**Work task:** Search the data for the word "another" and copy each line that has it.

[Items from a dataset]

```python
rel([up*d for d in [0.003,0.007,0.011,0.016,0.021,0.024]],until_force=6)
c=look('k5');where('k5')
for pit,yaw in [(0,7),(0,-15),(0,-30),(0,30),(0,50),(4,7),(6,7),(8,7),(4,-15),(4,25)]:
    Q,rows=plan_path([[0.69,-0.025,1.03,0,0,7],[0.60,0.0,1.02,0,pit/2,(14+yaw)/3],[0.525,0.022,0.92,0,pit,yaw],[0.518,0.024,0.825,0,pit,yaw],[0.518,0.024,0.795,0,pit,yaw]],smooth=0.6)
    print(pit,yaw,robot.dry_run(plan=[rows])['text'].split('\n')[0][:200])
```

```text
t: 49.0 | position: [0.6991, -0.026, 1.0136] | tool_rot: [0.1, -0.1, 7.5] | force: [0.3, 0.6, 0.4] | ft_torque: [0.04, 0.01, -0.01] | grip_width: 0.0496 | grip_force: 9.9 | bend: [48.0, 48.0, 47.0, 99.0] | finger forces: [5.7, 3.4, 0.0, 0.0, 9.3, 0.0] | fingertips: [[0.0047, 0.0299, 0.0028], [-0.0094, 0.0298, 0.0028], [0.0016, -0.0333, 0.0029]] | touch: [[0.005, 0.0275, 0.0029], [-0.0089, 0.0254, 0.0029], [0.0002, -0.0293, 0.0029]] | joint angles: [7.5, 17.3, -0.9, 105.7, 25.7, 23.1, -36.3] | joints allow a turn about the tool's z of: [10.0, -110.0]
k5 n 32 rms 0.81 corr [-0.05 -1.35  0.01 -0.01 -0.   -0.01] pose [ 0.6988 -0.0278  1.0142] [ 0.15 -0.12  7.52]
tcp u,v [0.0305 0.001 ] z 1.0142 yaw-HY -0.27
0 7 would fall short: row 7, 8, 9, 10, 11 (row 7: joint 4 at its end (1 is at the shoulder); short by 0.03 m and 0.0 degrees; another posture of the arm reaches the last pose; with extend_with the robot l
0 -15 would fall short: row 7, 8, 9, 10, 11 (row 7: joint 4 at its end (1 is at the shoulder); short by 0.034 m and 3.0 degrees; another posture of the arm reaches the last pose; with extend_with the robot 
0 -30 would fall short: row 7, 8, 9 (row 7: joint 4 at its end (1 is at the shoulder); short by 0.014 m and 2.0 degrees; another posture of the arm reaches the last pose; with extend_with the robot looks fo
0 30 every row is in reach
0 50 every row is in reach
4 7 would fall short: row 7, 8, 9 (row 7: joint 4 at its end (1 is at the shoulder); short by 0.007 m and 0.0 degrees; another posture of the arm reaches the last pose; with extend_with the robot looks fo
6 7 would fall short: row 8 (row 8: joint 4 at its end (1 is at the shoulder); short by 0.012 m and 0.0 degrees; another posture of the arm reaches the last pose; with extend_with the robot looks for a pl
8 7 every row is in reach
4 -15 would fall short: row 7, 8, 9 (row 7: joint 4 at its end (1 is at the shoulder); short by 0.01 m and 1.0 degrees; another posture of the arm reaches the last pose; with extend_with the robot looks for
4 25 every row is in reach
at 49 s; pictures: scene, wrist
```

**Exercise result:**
0 7 would fall short: row 7, 8, 9, 10, 11 (row 7: joint 4 at its end (1 is at the shoulder); short by 0.03 m and 0.0 degrees; another posture of the arm reaches the last pose; with extend_with the robot l
0 -15 would fall short: row 7, 8, 9, 10, 11 (row 7: joint 4 at its end (1 is at the shoulder); short by 0.034 m and 3.0 degrees; another posture of the arm reaches the last pose; with extend_with the robot 
0 -30 would fall short: row 7, 8, 9 (row 7: joint 4 at its end (1 is at the shoulder); short by 0.014 m and 2.0 degrees; another posture of the arm reaches the last pose; with extend_with the robot looks fo
4 7 would fall short: row 7, 8, 9 (row 7: joint 4 at its end (1 is at the shoulder); short by 0.007 m and 0.0 degrees; another posture of the arm reaches the last pose; with extend_with the robot looks fo
6 7 would fall short: row 8 (row 8: joint 4 at its end (1 is at the shoulder); short by 0.012 m and 0.0 degrees; another posture of the arm reaches the last pose; with extend_with the robot looks for a pl
4 -15 would fall short: row 7, 8, 9 (row 7: joint 4 at its end (1 is at the shoulder); short by 0.01 m and 1.0 degrees; another posture of the arm reaches the last pose; with extend_with the robot looks for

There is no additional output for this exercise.